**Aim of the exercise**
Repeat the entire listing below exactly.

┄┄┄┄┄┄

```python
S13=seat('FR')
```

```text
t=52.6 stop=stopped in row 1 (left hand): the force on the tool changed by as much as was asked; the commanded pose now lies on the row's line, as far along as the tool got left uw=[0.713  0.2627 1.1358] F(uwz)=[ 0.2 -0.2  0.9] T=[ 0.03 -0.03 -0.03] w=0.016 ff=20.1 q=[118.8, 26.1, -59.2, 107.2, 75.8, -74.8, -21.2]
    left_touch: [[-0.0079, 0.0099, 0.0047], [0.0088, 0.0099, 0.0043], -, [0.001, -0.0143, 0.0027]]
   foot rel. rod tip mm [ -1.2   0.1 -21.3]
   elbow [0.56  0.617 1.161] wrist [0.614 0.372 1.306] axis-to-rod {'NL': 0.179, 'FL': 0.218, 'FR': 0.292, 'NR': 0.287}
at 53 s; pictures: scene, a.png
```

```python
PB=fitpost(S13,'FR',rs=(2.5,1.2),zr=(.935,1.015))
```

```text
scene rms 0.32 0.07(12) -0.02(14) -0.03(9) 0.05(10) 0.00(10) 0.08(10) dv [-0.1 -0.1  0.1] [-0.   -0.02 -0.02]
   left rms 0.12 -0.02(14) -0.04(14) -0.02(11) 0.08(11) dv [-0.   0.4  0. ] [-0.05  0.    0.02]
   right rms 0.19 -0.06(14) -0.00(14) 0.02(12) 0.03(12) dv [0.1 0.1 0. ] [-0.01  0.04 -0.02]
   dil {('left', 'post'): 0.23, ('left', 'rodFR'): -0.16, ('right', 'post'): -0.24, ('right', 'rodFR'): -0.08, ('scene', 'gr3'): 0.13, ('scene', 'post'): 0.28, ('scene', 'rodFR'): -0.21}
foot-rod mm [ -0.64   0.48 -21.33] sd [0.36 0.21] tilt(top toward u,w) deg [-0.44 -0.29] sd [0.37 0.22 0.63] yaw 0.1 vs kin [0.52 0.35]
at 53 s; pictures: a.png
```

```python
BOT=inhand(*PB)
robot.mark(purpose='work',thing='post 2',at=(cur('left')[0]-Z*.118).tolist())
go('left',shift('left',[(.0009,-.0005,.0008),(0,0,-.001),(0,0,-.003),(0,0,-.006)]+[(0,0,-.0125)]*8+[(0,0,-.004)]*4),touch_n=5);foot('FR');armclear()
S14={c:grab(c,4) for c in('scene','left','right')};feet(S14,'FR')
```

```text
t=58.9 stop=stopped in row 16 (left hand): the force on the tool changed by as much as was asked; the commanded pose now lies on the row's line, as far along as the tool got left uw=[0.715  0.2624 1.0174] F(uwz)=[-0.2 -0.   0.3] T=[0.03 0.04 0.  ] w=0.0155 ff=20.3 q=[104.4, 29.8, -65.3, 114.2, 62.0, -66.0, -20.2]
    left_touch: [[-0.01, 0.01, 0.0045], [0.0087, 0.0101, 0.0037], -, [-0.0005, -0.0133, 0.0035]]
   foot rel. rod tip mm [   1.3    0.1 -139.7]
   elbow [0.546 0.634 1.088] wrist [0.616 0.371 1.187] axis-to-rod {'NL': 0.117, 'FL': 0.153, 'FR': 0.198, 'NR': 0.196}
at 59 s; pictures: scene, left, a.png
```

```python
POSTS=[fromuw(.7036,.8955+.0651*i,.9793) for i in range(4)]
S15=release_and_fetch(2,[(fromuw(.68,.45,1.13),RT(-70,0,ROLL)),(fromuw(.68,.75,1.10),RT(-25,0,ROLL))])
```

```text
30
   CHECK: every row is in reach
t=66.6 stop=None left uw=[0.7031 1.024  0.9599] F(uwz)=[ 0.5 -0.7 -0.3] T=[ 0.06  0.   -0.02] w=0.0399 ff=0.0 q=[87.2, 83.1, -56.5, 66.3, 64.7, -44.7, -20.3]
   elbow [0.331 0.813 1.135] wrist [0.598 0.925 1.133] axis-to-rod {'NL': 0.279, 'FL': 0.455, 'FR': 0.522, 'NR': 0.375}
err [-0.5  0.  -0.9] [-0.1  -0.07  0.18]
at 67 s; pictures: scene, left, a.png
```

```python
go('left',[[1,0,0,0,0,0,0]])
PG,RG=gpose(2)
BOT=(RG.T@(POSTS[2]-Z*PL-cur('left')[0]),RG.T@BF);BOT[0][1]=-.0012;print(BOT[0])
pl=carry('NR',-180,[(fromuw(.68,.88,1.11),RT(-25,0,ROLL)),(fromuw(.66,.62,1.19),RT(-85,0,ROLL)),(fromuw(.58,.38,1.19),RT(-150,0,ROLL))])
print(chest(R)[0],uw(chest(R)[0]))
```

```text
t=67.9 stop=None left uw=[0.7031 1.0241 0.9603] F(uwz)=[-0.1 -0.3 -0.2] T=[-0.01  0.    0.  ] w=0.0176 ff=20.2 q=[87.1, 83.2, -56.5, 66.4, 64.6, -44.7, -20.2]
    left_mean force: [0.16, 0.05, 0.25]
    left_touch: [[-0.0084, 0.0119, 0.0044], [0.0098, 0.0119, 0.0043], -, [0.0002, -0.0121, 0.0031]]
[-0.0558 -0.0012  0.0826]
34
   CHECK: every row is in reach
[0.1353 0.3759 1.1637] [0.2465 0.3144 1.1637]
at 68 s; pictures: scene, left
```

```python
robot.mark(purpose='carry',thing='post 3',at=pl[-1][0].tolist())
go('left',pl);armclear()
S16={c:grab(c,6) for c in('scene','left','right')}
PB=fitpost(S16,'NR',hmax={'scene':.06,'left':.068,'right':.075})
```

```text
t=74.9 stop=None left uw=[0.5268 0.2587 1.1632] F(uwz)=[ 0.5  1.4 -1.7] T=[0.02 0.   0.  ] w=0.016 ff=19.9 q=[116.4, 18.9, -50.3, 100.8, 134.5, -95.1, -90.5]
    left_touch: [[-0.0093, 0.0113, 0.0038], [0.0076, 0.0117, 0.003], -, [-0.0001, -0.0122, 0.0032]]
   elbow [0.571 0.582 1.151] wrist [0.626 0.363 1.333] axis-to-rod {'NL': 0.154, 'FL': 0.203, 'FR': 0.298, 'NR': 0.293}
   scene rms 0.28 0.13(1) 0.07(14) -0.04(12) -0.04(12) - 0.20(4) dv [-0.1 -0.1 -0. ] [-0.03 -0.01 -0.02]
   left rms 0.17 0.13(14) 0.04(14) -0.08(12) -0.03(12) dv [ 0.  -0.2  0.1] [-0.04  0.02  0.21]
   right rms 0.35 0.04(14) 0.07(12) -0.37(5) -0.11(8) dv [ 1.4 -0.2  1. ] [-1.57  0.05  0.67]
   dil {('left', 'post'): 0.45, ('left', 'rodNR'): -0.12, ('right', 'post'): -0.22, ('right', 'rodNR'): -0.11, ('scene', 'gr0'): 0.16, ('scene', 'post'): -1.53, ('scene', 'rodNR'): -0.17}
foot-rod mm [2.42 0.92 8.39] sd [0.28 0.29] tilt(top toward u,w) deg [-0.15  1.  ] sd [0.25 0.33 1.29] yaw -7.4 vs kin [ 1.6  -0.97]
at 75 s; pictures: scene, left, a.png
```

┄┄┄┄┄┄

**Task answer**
```python
S13=seat('FR')
```

```text
t=52.6 stop=stopped in row 1 (left hand): the force on the tool changed by as much as was asked; the commanded pose now lies on the row's line, as far along as the tool got left uw=[0.713  0.2627 1.1358] F(uwz)=[ 0.2 -0.2  0.9] T=[ 0.03 -0.03 -0.03] w=0.016 ff=20.1 q=[118.8, 26.1, -59.2, 107.2, 75.8, -74.8, -21.2]
    left_touch: [[-0.0079, 0.0099, 0.0047], [0.0088, 0.0099, 0.0043], -, [0.001, -0.0143, 0.0027]]
   foot rel. rod tip mm [ -1.2   0.1 -21.3]
   elbow [0.56  0.617 1.161] wrist [0.614 0.372 1.306] axis-to-rod {'NL': 0.179, 'FL': 0.218, 'FR': 0.292, 'NR': 0.287}
at 53 s; pictures: scene, a.png
```

```python
PB=fitpost(S13,'FR',rs=(2.5,1.2),zr=(.935,1.015))
```

```text
scene rms 0.32 0.07(12) -0.02(14) -0.03(9) 0.05(10) 0.00(10) 0.08(10) dv [-0.1 -0.1  0.1] [-0.   -0.02 -0.02]
   left rms 0.12 -0.02(14) -0.04(14) -0.02(11) 0.08(11) dv [-0.   0.4  0. ] [-0.05  0.    0.02]
   right rms 0.19 -0.06(14) -0.00(14) 0.02(12) 0.03(12) dv [0.1 0.1 0. ] [-0.01  0.04 -0.02]
   dil {('left', 'post'): 0.23, ('left', 'rodFR'): -0.16, ('right', 'post'): -0.24, ('right', 'rodFR'): -0.08, ('scene', 'gr3'): 0.13, ('scene', 'post'): 0.28, ('scene', 'rodFR'): -0.21}
foot-rod mm [ -0.64   0.48 -21.33] sd [0.36 0.21] tilt(top toward u,w) deg [-0.44 -0.29] sd [0.37 0.22 0.63] yaw 0.1 vs kin [0.52 0.35]
at 53 s; pictures: a.png
```

```python
BOT=inhand(*PB)
robot.mark(purpose='work',thing='post 2',at=(cur('left')[0]-Z*.118).tolist())
go('left',shift('left',[(.0009,-.0005,.0008),(0,0,-.001),(0,0,-.003),(0,0,-.006)]+[(0,0,-.0125)]*8+[(0,0,-.004)]*4),touch_n=5);foot('FR');armclear()
S14={c:grab(c,4) for c in('scene','left','right')};feet(S14,'FR')
```

```text
t=58.9 stop=stopped in row 16 (left hand): the force on the tool changed by as much as was asked; the commanded pose now lies on the row's line, as far along as the tool got left uw=[0.715  0.2624 1.0174] F(uwz)=[-0.2 -0.   0.3] T=[0.03 0.04 0.  ] w=0.0155 ff=20.3 q=[104.4, 29.8, -65.3, 114.2, 62.0, -66.0, -20.2]
    left_touch: [[-0.01, 0.01, 0.0045], [0.0087, 0.0101, 0.0037], -, [-0.0005, -0.0133, 0.0035]]
   foot rel. rod tip mm [   1.3    0.1 -139.7]
   elbow [0.546 0.634 1.088] wrist [0.616 0.371 1.187] axis-to-rod {'NL': 0.117, 'FL': 0.153, 'FR': 0.198, 'NR': 0.196}
at 59 s; pictures: scene, left, a.png
```

```python
POSTS=[fromuw(.7036,.8955+.0651*i,.9793) for i in range(4)]
S15=release_and_fetch(2,[(fromuw(.68,.45,1.13),RT(-70,0,ROLL)),(fromuw(.68,.75,1.10),RT(-25,0,ROLL))])
```

```text
30
   CHECK: every row is in reach
t=66.6 stop=None left uw=[0.7031 1.024  0.9599] F(uwz)=[ 0.5 -0.7 -0.3] T=[ 0.06  0.   -0.02] w=0.0399 ff=0.0 q=[87.2, 83.1, -56.5, 66.3, 64.7, -44.7, -20.3]
   elbow [0.331 0.813 1.135] wrist [0.598 0.925 1.133] axis-to-rod {'NL': 0.279, 'FL': 0.455, 'FR': 0.522, 'NR': 0.375}
err [-0.5  0.  -0.9] [-0.1  -0.07  0.18]
at 67 s; pictures: scene, left, a.png
```

```python
go('left',[[1,0,0,0,0,0,0]])
PG,RG=gpose(2)
BOT=(RG.T@(POSTS[2]-Z*PL-cur('left')[0]),RG.T@BF);BOT[0][1]=-.0012;print(BOT[0])
pl=carry('NR',-180,[(fromuw(.68,.88,1.11),RT(-25,0,ROLL)),(fromuw(.66,.62,1.19),RT(-85,0,ROLL)),(fromuw(.58,.38,1.19),RT(-150,0,ROLL))])
print(chest(R)[0],uw(chest(R)[0]))
```

```text
t=67.9 stop=None left uw=[0.7031 1.0241 0.9603] F(uwz)=[-0.1 -0.3 -0.2] T=[-0.01  0.    0.  ] w=0.0176 ff=20.2 q=[87.1, 83.2, -56.5, 66.4, 64.6, -44.7, -20.2]
    left_mean force: [0.16, 0.05, 0.25]
    left_touch: [[-0.0084, 0.0119, 0.0044], [0.0098, 0.0119, 0.0043], -, [0.0002, -0.0121, 0.0031]]
[-0.0558 -0.0012  0.0826]
34
   CHECK: every row is in reach
[0.1353 0.3759 1.1637] [0.2465 0.3144 1.1637]
at 68 s; pictures: scene, left
```

```python
robot.mark(purpose='carry',thing='post 3',at=pl[-1][0].tolist())
go('left',pl);armclear()
S16={c:grab(c,6) for c in('scene','left','right')}
PB=fitpost(S16,'NR',hmax={'scene':.06,'left':.068,'right':.075})
```

```text
t=74.9 stop=None left uw=[0.5268 0.2587 1.1632] F(uwz)=[ 0.5  1.4 -1.7] T=[0.02 0.   0.  ] w=0.016 ff=19.9 q=[116.4, 18.9, -50.3, 100.8, 134.5, -95.1, -90.5]
    left_touch: [[-0.0093, 0.0113, 0.0038], [0.0076, 0.0117, 0.003], -, [-0.0001, -0.0122, 0.0032]]
   elbow [0.571 0.582 1.151] wrist [0.626 0.363 1.333] axis-to-rod {'NL': 0.154, 'FL': 0.203, 'FR': 0.298, 'NR': 0.293}
   scene rms 0.28 0.13(1) 0.07(14) -0.04(12) -0.04(12) - 0.20(4) dv [-0.1 -0.1 -0. ] [-0.03 -0.01 -0.02]
   left rms 0.17 0.13(14) 0.04(14) -0.08(12) -0.03(12) dv [ 0.  -0.2  0.1] [-0.04  0.02  0.21]
   right rms 0.35 0.04(14) 0.07(12) -0.37(5) -0.11(8) dv [ 1.4 -0.2  1. ] [-1.57  0.05  0.67]
   dil {('left', 'post'): 0.45, ('left', 'rodNR'): -0.12, ('right', 'post'): -0.22, ('right', 'rodNR'): -0.11, ('scene', 'gr0'): 0.16, ('scene', 'post'): -1.53, ('scene', 'rodNR'): -0.17}
foot-rod mm [2.42 0.92 8.39] sd [0.28 0.29] tilt(top toward u,w) deg [-0.15  1.  ] sd [0.25 0.33 1.29] yaw -7.4 vs kin [ 1.6  -0.97]
at 75 s; pictures: scene, left, a.png
```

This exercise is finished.